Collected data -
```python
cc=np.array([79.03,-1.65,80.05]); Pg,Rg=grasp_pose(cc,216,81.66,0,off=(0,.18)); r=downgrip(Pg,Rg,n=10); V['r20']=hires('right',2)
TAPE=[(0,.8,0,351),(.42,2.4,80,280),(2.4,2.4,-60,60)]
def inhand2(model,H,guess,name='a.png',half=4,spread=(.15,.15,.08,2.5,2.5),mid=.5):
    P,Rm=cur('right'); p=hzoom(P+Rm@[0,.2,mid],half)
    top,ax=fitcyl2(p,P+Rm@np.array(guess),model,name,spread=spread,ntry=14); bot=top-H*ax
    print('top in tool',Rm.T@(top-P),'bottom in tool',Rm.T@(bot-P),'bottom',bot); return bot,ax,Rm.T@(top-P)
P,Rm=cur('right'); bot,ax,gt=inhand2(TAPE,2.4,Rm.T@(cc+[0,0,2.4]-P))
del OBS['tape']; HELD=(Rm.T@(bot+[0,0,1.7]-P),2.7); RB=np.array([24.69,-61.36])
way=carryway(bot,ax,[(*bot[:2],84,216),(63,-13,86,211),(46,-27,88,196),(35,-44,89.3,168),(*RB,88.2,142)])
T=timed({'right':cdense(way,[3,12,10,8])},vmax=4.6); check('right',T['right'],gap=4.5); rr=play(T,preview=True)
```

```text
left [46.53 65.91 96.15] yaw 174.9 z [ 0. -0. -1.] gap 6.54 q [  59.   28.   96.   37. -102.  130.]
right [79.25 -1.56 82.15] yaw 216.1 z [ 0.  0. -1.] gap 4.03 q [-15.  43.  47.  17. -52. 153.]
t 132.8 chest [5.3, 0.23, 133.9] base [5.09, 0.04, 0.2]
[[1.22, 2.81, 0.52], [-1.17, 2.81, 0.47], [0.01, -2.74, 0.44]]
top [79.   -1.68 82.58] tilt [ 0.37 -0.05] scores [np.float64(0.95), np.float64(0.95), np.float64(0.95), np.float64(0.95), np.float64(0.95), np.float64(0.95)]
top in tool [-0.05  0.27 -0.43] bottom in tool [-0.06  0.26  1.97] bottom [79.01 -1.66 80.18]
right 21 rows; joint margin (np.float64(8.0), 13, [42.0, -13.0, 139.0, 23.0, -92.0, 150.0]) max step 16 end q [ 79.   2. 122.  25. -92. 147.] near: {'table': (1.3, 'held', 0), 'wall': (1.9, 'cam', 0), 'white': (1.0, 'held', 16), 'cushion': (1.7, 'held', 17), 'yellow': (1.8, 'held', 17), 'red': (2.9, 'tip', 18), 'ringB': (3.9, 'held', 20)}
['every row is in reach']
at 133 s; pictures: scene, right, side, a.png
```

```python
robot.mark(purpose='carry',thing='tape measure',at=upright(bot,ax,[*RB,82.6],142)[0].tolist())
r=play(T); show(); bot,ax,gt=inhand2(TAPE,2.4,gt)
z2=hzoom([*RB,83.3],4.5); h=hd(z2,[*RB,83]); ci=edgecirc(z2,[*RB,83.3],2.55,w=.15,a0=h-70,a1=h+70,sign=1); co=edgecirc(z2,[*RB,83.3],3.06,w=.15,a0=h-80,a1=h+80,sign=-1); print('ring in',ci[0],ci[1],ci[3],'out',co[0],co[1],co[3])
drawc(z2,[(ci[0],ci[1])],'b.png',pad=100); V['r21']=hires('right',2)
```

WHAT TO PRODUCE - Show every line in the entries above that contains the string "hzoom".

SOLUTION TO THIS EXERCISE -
    P,Rm=cur('right'); p=hzoom(P+Rm@[0,.2,mid],half)
z2=hzoom([*RB,83.3],4.5); h=hd(z2,[*RB,83]); ci=edgecirc(z2,[*RB,83.3],2.55,w=.15,a0=h-70,a1=h+70,sign=1); co=edgecirc(z2,[*RB,83.3],3.06,w=.15,a0=h-80,a1=h+80,sign=-1); print('ring in',ci[0],ci[1],ci[3],'out',co[0],co[1],co[3])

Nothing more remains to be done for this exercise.